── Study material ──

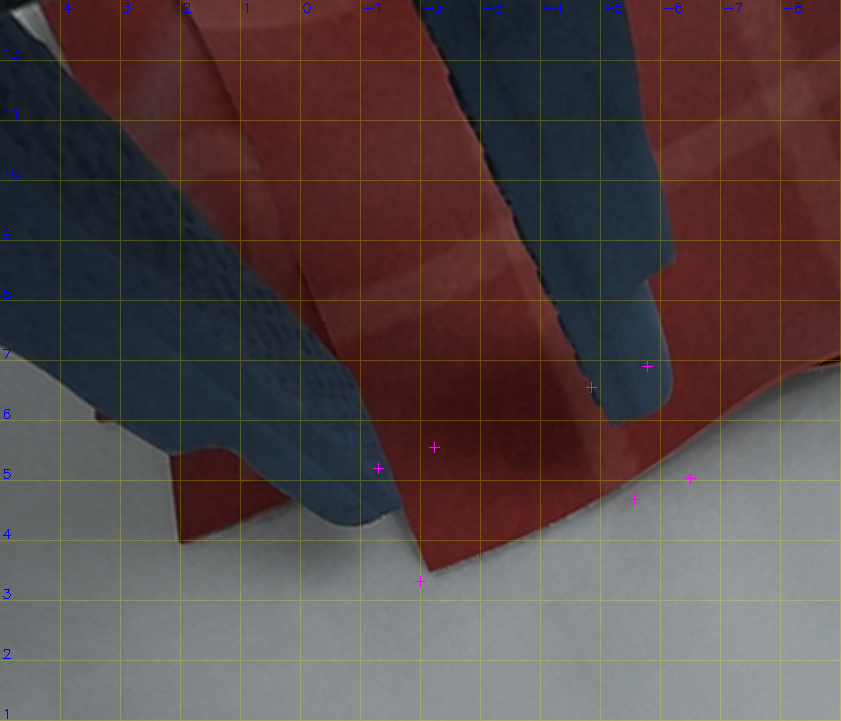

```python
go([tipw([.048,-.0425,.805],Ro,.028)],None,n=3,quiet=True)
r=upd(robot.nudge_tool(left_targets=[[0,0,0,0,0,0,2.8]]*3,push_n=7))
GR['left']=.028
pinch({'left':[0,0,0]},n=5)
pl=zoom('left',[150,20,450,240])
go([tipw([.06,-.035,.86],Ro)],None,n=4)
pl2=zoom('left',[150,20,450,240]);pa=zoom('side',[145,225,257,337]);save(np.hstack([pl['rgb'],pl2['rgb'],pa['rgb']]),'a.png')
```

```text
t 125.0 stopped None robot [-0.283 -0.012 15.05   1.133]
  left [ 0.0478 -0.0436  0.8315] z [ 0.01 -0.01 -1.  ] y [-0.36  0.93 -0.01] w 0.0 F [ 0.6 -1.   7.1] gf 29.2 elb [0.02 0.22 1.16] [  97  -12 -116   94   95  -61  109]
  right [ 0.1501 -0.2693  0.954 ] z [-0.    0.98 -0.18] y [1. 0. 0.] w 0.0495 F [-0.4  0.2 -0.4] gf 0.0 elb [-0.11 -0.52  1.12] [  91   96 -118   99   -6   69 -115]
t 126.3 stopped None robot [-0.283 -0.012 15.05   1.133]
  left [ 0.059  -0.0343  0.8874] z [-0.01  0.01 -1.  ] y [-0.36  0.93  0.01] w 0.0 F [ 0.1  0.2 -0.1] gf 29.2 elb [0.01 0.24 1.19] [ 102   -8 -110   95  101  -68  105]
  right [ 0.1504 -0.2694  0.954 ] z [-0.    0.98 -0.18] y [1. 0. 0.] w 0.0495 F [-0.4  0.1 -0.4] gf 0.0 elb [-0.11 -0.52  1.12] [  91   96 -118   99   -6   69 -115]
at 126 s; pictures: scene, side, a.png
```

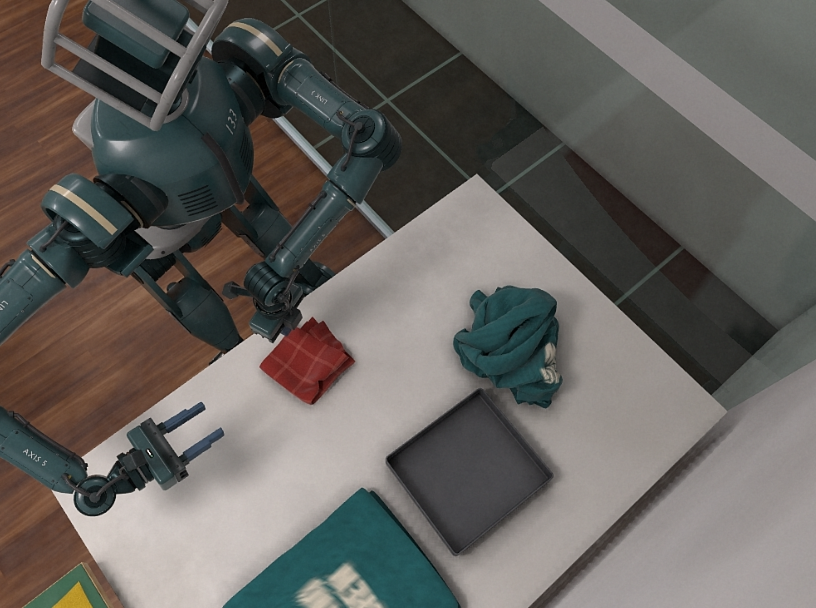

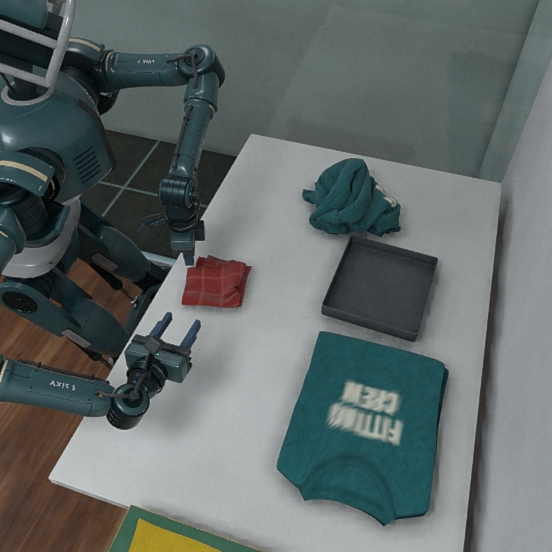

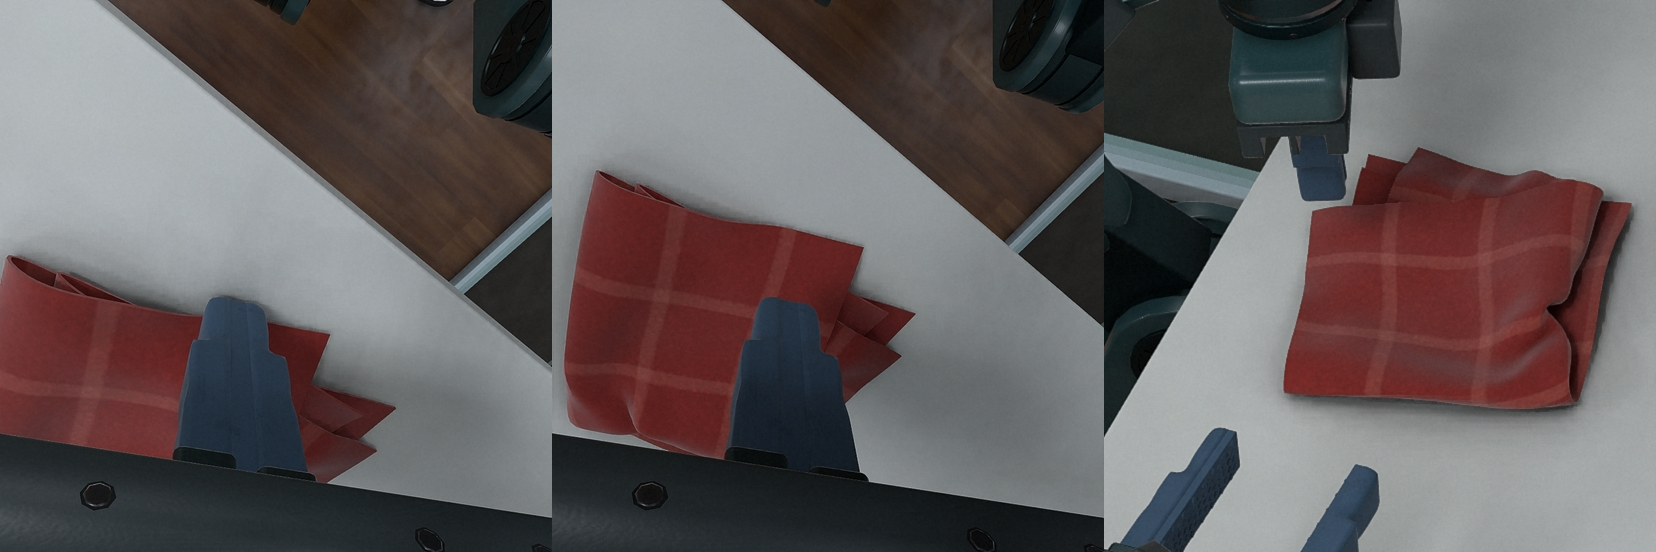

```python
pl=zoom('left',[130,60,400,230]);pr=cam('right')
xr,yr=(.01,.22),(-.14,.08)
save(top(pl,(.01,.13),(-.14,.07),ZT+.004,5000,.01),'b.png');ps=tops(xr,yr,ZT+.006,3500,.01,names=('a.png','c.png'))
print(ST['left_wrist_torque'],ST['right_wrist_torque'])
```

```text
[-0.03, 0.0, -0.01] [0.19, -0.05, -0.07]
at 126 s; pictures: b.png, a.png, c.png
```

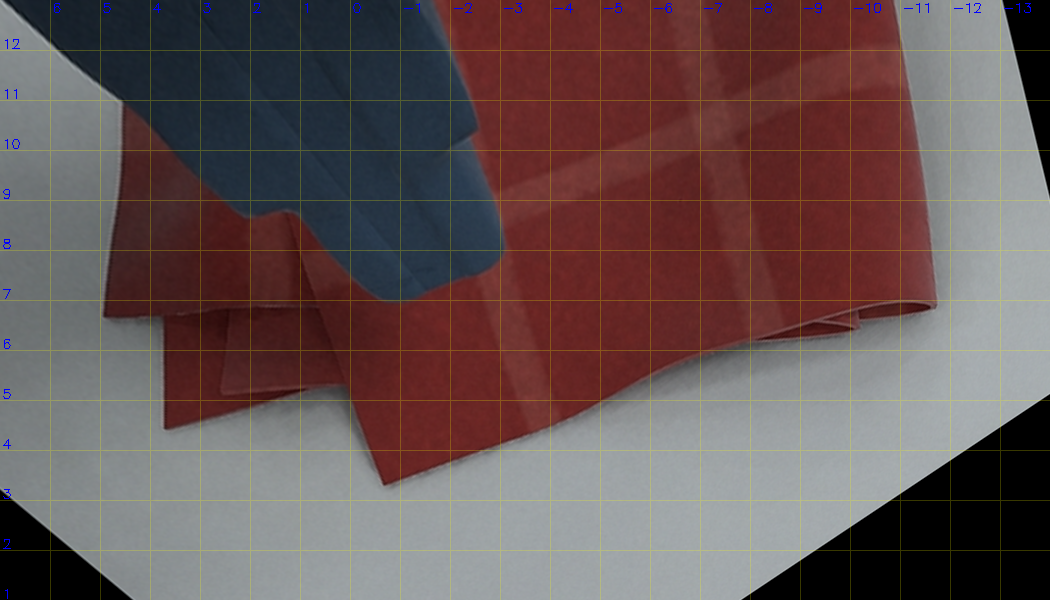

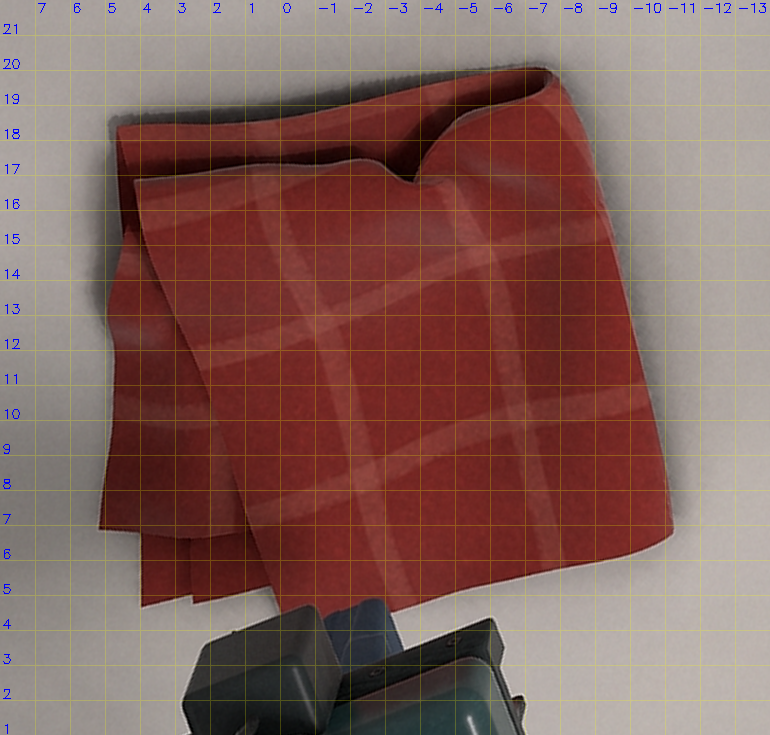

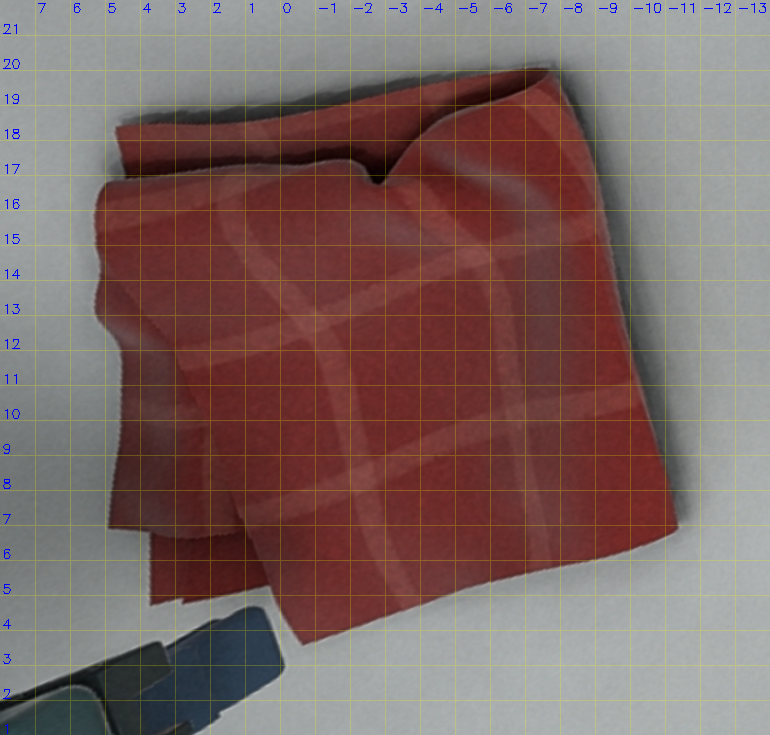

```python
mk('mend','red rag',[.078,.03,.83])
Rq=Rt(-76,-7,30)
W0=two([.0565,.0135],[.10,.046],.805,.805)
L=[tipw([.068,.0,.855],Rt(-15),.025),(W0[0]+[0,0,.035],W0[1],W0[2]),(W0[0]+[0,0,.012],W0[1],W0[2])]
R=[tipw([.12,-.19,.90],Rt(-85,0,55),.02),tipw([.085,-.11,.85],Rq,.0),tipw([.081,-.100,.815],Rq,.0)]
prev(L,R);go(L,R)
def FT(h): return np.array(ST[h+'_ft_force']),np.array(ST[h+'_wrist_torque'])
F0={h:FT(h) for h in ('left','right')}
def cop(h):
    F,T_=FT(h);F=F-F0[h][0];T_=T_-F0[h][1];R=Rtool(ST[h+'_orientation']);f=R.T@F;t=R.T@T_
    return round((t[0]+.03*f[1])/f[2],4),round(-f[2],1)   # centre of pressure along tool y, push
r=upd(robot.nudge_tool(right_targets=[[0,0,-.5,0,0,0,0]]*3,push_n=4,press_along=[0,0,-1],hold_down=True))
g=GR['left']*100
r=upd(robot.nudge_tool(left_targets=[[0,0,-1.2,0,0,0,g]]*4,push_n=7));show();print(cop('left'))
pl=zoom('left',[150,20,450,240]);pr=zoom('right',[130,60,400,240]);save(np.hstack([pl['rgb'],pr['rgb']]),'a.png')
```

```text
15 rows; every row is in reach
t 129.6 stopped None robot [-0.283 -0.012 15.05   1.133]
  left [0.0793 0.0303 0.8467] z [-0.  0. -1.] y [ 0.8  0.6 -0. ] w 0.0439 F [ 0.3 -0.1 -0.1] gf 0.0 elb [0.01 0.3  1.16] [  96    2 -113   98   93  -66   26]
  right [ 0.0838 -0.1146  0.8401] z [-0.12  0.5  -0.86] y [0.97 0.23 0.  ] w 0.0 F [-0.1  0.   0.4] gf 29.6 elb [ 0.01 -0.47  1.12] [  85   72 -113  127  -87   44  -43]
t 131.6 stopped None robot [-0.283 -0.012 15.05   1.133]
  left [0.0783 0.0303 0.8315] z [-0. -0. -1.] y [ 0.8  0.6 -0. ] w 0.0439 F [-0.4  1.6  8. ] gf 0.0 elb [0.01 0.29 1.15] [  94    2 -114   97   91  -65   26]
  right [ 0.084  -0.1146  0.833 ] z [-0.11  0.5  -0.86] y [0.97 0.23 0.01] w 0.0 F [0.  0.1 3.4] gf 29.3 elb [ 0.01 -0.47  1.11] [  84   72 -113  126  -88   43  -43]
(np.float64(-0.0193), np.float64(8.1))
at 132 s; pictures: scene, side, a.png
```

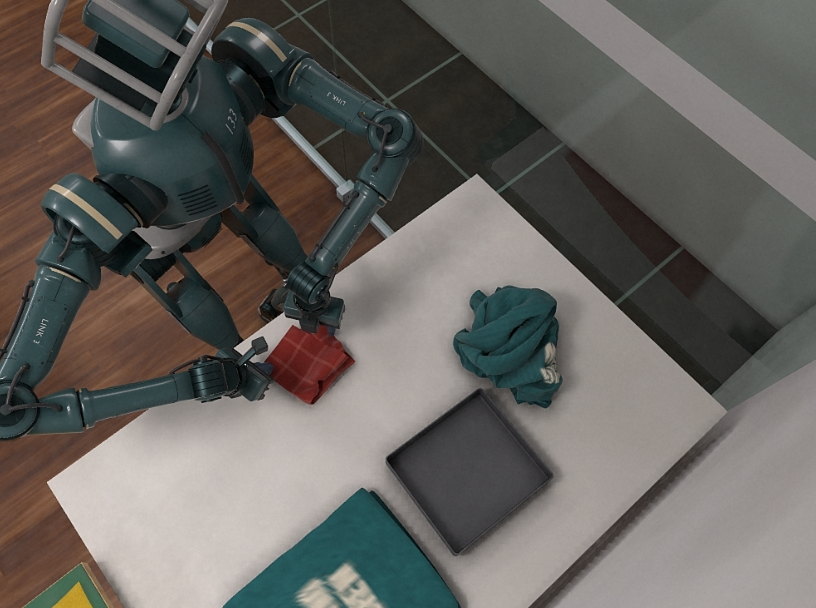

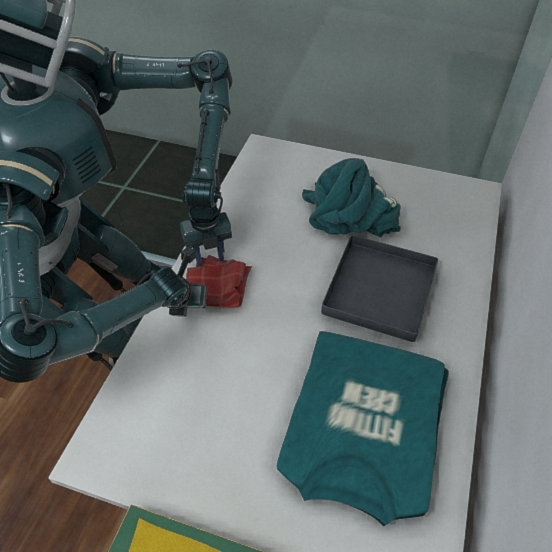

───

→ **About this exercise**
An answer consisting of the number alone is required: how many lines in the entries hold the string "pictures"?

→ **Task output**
3